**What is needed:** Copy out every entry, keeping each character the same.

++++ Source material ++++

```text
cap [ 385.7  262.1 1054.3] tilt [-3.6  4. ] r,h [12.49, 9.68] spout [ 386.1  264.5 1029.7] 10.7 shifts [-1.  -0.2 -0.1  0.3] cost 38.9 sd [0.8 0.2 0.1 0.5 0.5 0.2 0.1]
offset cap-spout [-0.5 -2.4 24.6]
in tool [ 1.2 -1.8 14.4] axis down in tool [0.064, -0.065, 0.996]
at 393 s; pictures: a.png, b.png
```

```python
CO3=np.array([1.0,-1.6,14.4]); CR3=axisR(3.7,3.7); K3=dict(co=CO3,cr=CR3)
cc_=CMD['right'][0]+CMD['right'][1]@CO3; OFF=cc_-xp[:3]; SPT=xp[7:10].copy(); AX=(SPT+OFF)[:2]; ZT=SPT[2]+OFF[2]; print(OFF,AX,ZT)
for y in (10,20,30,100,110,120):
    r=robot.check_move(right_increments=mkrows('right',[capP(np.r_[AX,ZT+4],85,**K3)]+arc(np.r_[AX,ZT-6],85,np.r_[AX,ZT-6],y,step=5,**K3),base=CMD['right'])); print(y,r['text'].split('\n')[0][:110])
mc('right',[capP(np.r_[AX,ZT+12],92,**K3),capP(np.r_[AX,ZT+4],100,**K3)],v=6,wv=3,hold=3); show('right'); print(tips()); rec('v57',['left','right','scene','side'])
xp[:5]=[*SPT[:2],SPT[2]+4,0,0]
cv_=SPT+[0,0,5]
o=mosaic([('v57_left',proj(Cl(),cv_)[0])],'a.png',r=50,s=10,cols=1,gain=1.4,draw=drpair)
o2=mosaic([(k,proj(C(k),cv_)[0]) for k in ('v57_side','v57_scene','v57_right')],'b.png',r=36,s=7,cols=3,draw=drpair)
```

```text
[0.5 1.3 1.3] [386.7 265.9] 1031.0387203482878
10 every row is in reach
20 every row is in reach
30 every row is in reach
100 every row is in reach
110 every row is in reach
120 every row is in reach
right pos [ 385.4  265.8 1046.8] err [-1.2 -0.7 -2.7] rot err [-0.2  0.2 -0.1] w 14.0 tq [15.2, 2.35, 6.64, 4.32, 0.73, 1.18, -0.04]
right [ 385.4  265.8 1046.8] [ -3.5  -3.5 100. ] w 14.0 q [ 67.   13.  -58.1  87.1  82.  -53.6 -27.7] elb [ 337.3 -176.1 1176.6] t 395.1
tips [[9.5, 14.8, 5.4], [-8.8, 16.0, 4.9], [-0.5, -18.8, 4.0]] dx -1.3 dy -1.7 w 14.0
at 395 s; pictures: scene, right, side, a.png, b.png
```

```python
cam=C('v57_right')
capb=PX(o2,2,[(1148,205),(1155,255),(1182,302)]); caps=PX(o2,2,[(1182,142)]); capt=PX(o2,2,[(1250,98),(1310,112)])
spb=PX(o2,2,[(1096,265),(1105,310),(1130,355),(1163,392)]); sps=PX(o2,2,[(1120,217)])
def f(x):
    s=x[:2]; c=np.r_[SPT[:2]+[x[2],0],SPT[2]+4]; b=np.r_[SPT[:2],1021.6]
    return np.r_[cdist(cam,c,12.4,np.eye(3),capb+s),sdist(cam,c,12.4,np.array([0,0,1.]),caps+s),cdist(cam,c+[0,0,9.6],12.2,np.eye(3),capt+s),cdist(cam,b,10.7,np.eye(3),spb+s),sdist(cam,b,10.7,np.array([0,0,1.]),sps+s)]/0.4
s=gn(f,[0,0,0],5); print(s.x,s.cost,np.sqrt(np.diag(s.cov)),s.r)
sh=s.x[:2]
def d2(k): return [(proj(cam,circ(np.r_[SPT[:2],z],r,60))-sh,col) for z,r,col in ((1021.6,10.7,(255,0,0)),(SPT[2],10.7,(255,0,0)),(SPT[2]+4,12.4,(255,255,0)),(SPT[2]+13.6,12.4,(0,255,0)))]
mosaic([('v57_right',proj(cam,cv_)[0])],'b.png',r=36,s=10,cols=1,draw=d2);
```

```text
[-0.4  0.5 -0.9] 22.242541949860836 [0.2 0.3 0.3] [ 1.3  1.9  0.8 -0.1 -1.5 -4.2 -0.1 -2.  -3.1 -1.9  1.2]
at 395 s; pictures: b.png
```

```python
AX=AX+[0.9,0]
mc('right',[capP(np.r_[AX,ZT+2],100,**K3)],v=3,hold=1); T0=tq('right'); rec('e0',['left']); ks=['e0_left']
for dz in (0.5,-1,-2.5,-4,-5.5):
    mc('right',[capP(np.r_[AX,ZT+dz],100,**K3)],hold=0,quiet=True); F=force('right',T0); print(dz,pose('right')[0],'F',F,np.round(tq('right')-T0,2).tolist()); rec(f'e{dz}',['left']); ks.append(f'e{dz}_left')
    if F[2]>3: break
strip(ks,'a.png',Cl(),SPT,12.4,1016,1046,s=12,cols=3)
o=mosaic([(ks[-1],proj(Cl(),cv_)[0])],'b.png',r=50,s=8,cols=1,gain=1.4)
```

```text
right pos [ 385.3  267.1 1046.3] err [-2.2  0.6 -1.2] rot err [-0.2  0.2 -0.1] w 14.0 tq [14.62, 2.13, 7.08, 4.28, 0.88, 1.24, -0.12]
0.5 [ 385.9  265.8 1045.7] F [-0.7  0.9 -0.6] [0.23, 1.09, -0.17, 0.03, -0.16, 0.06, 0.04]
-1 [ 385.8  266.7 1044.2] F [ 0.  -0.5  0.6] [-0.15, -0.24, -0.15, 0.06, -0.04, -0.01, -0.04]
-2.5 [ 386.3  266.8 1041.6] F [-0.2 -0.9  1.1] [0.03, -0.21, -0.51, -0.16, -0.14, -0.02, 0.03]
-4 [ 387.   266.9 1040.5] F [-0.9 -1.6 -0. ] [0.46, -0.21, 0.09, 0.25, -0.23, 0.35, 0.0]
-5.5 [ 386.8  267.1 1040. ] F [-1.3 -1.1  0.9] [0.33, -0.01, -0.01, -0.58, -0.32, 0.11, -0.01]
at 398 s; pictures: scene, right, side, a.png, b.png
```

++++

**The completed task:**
```text
cap [ 385.7  262.1 1054.3] tilt [-3.6  4. ] r,h [12.49, 9.68] spout [ 386.1  264.5 1029.7] 10.7 shifts [-1.  -0.2 -0.1  0.3] cost 38.9 sd [0.8 0.2 0.1 0.5 0.5 0.2 0.1]
offset cap-spout [-0.5 -2.4 24.6]
in tool [ 1.2 -1.8 14.4] axis down in tool [0.064, -0.065, 0.996]
at 393 s; pictures: a.png, b.png
```

```python
CO3=np.array([1.0,-1.6,14.4]); CR3=axisR(3.7,3.7); K3=dict(co=CO3,cr=CR3)
cc_=CMD['right'][0]+CMD['right'][1]@CO3; OFF=cc_-xp[:3]; SPT=xp[7:10].copy(); AX=(SPT+OFF)[:2]; ZT=SPT[2]+OFF[2]; print(OFF,AX,ZT)
for y in (10,20,30,100,110,120):
    r=robot.check_move(right_increments=mkrows('right',[capP(np.r_[AX,ZT+4],85,**K3)]+arc(np.r_[AX,ZT-6],85,np.r_[AX,ZT-6],y,step=5,**K3),base=CMD['right'])); print(y,r['text'].split('\n')[0][:110])
mc('right',[capP(np.r_[AX,ZT+12],92,**K3),capP(np.r_[AX,ZT+4],100,**K3)],v=6,wv=3,hold=3); show('right'); print(tips()); rec('v57',['left','right','scene','side'])
xp[:5]=[*SPT[:2],SPT[2]+4,0,0]
cv_=SPT+[0,0,5]
o=mosaic([('v57_left',proj(Cl(),cv_)[0])],'a.png',r=50,s=10,cols=1,gain=1.4,draw=drpair)
o2=mosaic([(k,proj(C(k),cv_)[0]) for k in ('v57_side','v57_scene','v57_right')],'b.png',r=36,s=7,cols=3,draw=drpair)
```

```text
[0.5 1.3 1.3] [386.7 265.9] 1031.0387203482878
10 every row is in reach
20 every row is in reach
30 every row is in reach
100 every row is in reach
110 every row is in reach
120 every row is in reach
right pos [ 385.4  265.8 1046.8] err [-1.2 -0.7 -2.7] rot err [-0.2  0.2 -0.1] w 14.0 tq [15.2, 2.35, 6.64, 4.32, 0.73, 1.18, -0.04]
right [ 385.4  265.8 1046.8] [ -3.5  -3.5 100. ] w 14.0 q [ 67.   13.  -58.1  87.1  82.  -53.6 -27.7] elb [ 337.3 -176.1 1176.6] t 395.1
tips [[9.5, 14.8, 5.4], [-8.8, 16.0, 4.9], [-0.5, -18.8, 4.0]] dx -1.3 dy -1.7 w 14.0
at 395 s; pictures: scene, right, side, a.png, b.png
```

```python
cam=C('v57_right')
capb=PX(o2,2,[(1148,205),(1155,255),(1182,302)]); caps=PX(o2,2,[(1182,142)]); capt=PX(o2,2,[(1250,98),(1310,112)])
spb=PX(o2,2,[(1096,265),(1105,310),(1130,355),(1163,392)]); sps=PX(o2,2,[(1120,217)])
def f(x):
    s=x[:2]; c=np.r_[SPT[:2]+[x[2],0],SPT[2]+4]; b=np.r_[SPT[:2],1021.6]
    return np.r_[cdist(cam,c,12.4,np.eye(3),capb+s),sdist(cam,c,12.4,np.array([0,0,1.]),caps+s),cdist(cam,c+[0,0,9.6],12.2,np.eye(3),capt+s),cdist(cam,b,10.7,np.eye(3),spb+s),sdist(cam,b,10.7,np.array([0,0,1.]),sps+s)]/0.4
s=gn(f,[0,0,0],5); print(s.x,s.cost,np.sqrt(np.diag(s.cov)),s.r)
sh=s.x[:2]
def d2(k): return [(proj(cam,circ(np.r_[SPT[:2],z],r,60))-sh,col) for z,r,col in ((1021.6,10.7,(255,0,0)),(SPT[2],10.7,(255,0,0)),(SPT[2]+4,12.4,(255,255,0)),(SPT[2]+13.6,12.4,(0,255,0)))]
mosaic([('v57_right',proj(cam,cv_)[0])],'b.png',r=36,s=10,cols=1,draw=d2);
```

```text
[-0.4  0.5 -0.9] 22.242541949860836 [0.2 0.3 0.3] [ 1.3  1.9  0.8 -0.1 -1.5 -4.2 -0.1 -2.  -3.1 -1.9  1.2]
at 395 s; pictures: b.png
```

```python
AX=AX+[0.9,0]
mc('right',[capP(np.r_[AX,ZT+2],100,**K3)],v=3,hold=1); T0=tq('right'); rec('e0',['left']); ks=['e0_left']
for dz in (0.5,-1,-2.5,-4,-5.5):
    mc('right',[capP(np.r_[AX,ZT+dz],100,**K3)],hold=0,quiet=True); F=force('right',T0); print(dz,pose('right')[0],'F',F,np.round(tq('right')-T0,2).tolist()); rec(f'e{dz}',['left']); ks.append(f'e{dz}_left')
    if F[2]>3: break
strip(ks,'a.png',Cl(),SPT,12.4,1016,1046,s=12,cols=3)
o=mosaic([(ks[-1],proj(Cl(),cv_)[0])],'b.png',r=50,s=8,cols=1,gain=1.4)
```

```text
right pos [ 385.3  267.1 1046.3] err [-2.2  0.6 -1.2] rot err [-0.2  0.2 -0.1] w 14.0 tq [14.62, 2.13, 7.08, 4.28, 0.88, 1.24, -0.12]
0.5 [ 385.9  265.8 1045.7] F [-0.7  0.9 -0.6] [0.23, 1.09, -0.17, 0.03, -0.16, 0.06, 0.04]
-1 [ 385.8  266.7 1044.2] F [ 0.  -0.5  0.6] [-0.15, -0.24, -0.15, 0.06, -0.04, -0.01, -0.04]
-2.5 [ 386.3  266.8 1041.6] F [-0.2 -0.9  1.1] [0.03, -0.21, -0.51, -0.16, -0.14, -0.02, 0.03]
-4 [ 387.   266.9 1040.5] F [-0.9 -1.6 -0. ] [0.46, -0.21, 0.09, 0.25, -0.23, 0.35, 0.0]
-5.5 [ 386.8  267.1 1040. ] F [-1.3 -1.1  0.9] [0.33, -0.01, -0.01, -0.58, -0.32, 0.11, -0.01]
at 398 s; pictures: scene, right, side, a.png, b.png
```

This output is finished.